The fact that cloud-based programs cost far less than legacy programs means that even tiny companies can afford them, not just the medium- and large-scale enterprises that can pay for top-dollar products made by companies like Oracle and SAP.
“The one thing that people don’t seem to realize yet is that there’s a good chance that the market will be far larger at the end of all this,” Levie says. “It’s going to be massive.”
Forget Those Fickle Consumers
Enterprise customers do tend to choose products with a great deal of caution, but they stick with them for a long time. Consumers go crazy over a new app or game and quickly move on.
The pain is already being felt in the consumer sector. The Wall Street Journalreports that funding for consumer Web companies dropped 42% in the first nine months of this year. Venture capitalist Fred Wilson, whose firm, Union Square Ventures, mostly invests in consumer Internet companies, says things have changed.
“We are still in the early innings of this more challenging environment,” Wilson said.

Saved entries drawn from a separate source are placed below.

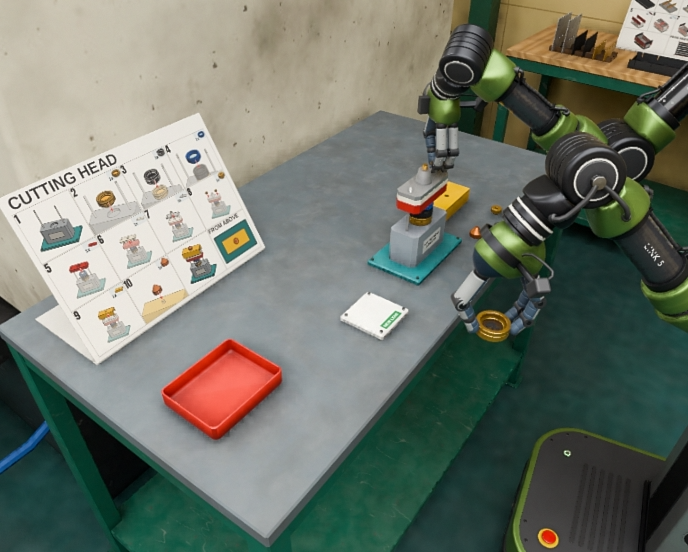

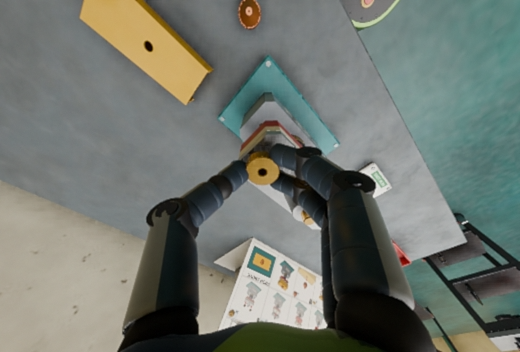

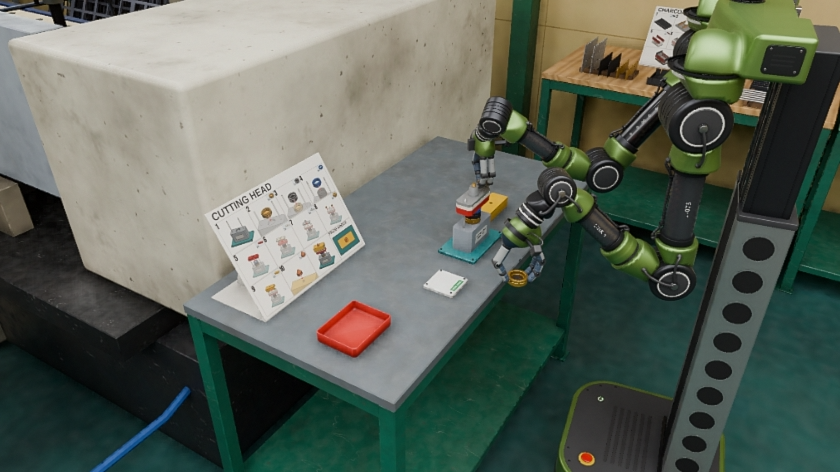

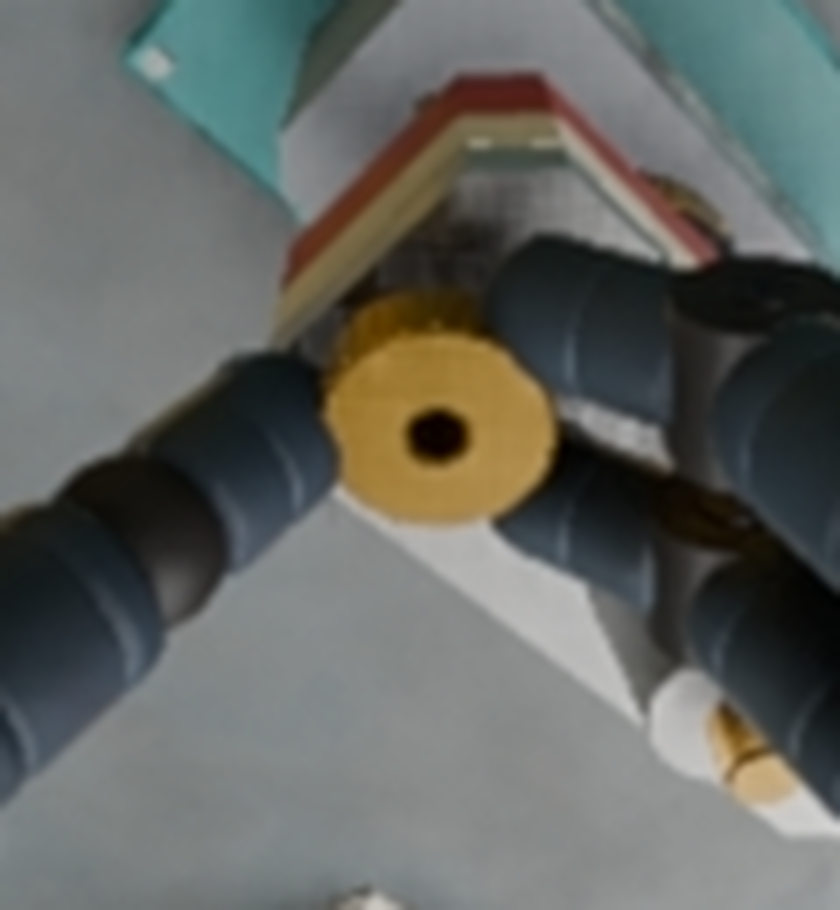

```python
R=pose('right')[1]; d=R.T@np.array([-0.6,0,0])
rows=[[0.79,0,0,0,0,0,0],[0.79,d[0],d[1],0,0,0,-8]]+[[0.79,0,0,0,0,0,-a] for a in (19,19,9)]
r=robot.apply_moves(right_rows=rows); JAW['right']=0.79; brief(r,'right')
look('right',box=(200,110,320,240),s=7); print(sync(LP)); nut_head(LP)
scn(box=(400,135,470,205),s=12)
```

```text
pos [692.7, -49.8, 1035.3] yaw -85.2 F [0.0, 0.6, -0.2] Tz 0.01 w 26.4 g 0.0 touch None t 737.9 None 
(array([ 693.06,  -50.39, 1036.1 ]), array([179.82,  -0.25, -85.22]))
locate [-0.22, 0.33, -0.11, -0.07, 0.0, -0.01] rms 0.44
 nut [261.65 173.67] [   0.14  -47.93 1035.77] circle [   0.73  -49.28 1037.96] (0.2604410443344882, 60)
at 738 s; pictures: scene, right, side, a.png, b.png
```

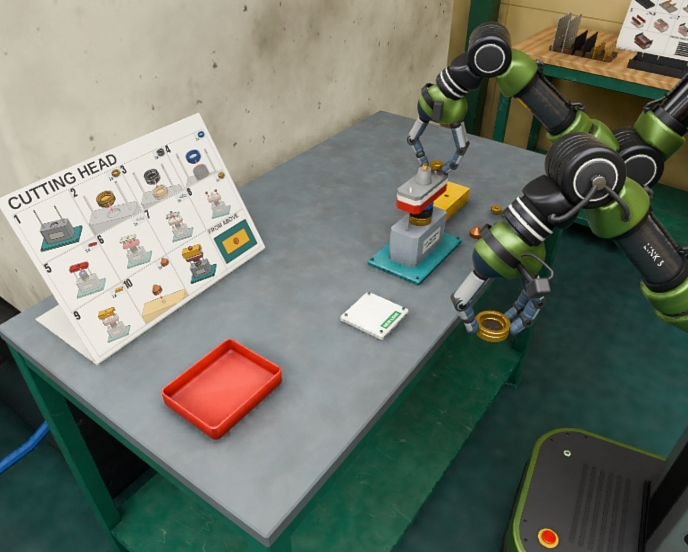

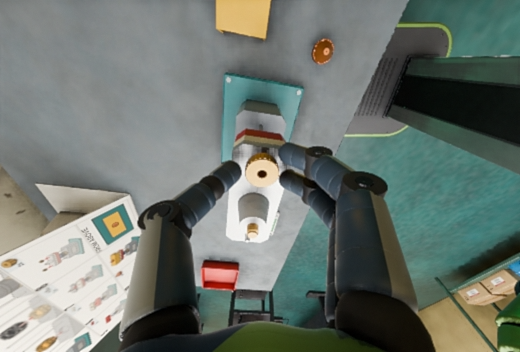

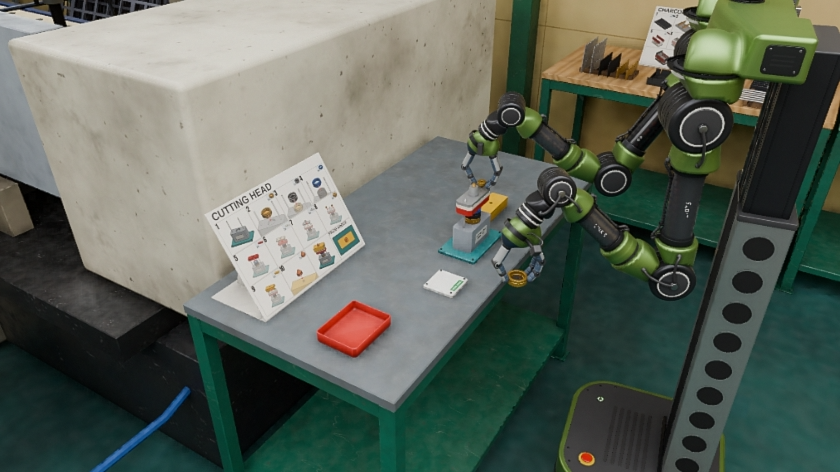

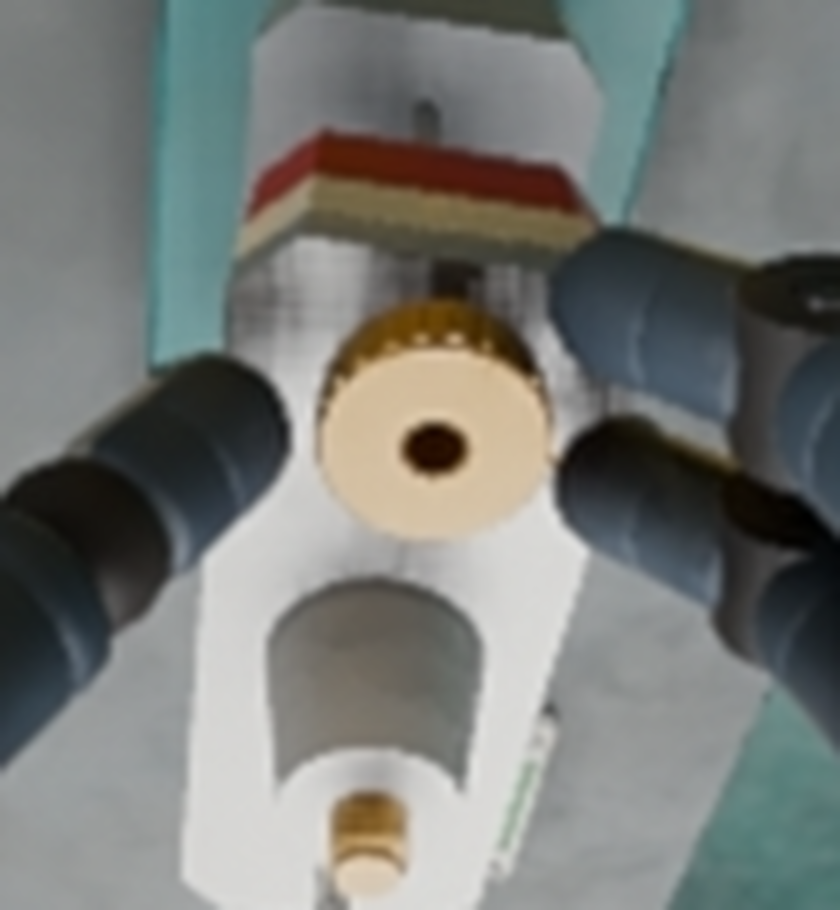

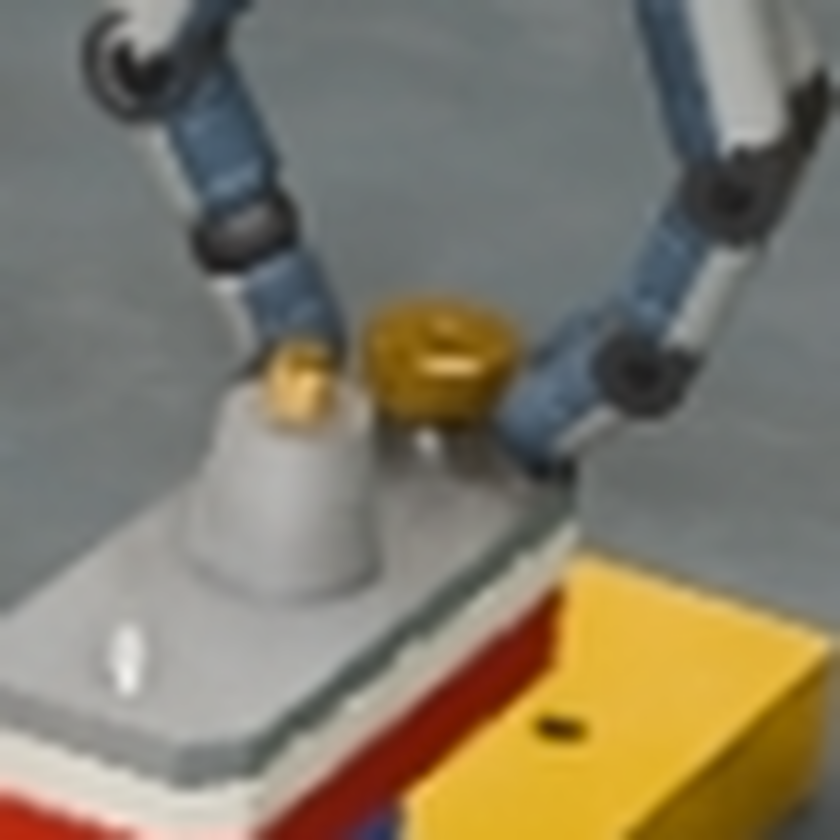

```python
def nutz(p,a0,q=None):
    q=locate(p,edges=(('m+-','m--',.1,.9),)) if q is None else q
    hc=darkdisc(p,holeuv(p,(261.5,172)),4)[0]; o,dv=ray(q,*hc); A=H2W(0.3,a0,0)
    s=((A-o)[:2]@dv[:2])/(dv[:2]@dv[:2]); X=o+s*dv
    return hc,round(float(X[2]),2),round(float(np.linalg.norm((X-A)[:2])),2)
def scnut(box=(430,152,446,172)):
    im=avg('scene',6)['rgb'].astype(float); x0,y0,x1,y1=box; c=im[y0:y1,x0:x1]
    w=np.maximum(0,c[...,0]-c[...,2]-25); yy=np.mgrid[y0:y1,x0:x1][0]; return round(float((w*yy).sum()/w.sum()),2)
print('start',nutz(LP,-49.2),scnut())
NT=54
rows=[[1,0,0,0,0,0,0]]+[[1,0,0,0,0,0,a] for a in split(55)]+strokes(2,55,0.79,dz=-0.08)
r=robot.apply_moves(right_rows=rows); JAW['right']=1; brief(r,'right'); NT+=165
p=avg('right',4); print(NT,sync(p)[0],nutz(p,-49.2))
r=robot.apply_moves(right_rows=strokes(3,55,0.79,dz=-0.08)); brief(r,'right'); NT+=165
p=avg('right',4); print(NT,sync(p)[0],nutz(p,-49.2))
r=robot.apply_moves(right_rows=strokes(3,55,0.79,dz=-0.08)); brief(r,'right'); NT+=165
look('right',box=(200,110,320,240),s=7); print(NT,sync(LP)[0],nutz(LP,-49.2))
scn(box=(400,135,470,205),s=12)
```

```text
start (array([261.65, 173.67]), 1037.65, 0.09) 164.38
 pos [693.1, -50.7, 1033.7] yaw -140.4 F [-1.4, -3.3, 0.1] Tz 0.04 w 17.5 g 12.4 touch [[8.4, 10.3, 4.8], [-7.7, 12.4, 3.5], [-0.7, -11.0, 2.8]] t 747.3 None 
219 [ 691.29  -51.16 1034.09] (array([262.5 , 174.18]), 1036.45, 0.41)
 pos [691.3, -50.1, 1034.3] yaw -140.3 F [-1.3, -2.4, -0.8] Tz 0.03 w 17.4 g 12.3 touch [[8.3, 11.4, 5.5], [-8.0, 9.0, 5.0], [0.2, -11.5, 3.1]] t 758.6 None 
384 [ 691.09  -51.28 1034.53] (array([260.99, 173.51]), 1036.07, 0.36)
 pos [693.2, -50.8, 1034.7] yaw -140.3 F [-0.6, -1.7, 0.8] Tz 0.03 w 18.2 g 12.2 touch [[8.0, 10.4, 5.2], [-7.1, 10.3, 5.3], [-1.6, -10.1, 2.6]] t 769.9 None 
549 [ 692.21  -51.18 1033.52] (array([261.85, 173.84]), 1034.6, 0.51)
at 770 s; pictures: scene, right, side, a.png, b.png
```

I’m sure that stinks for the next 10 companies that were hoping to make Instagram clones. But for the rest of us? Maybe it’s not so bad.
After a decade of going crazy over Farmville and Angry Birds and me-too photo-filtering apps and other such fluff, Silicon Valley is finally getting back to its roots — making real software to run real businesses.
Not a moment too soon, in my opinion.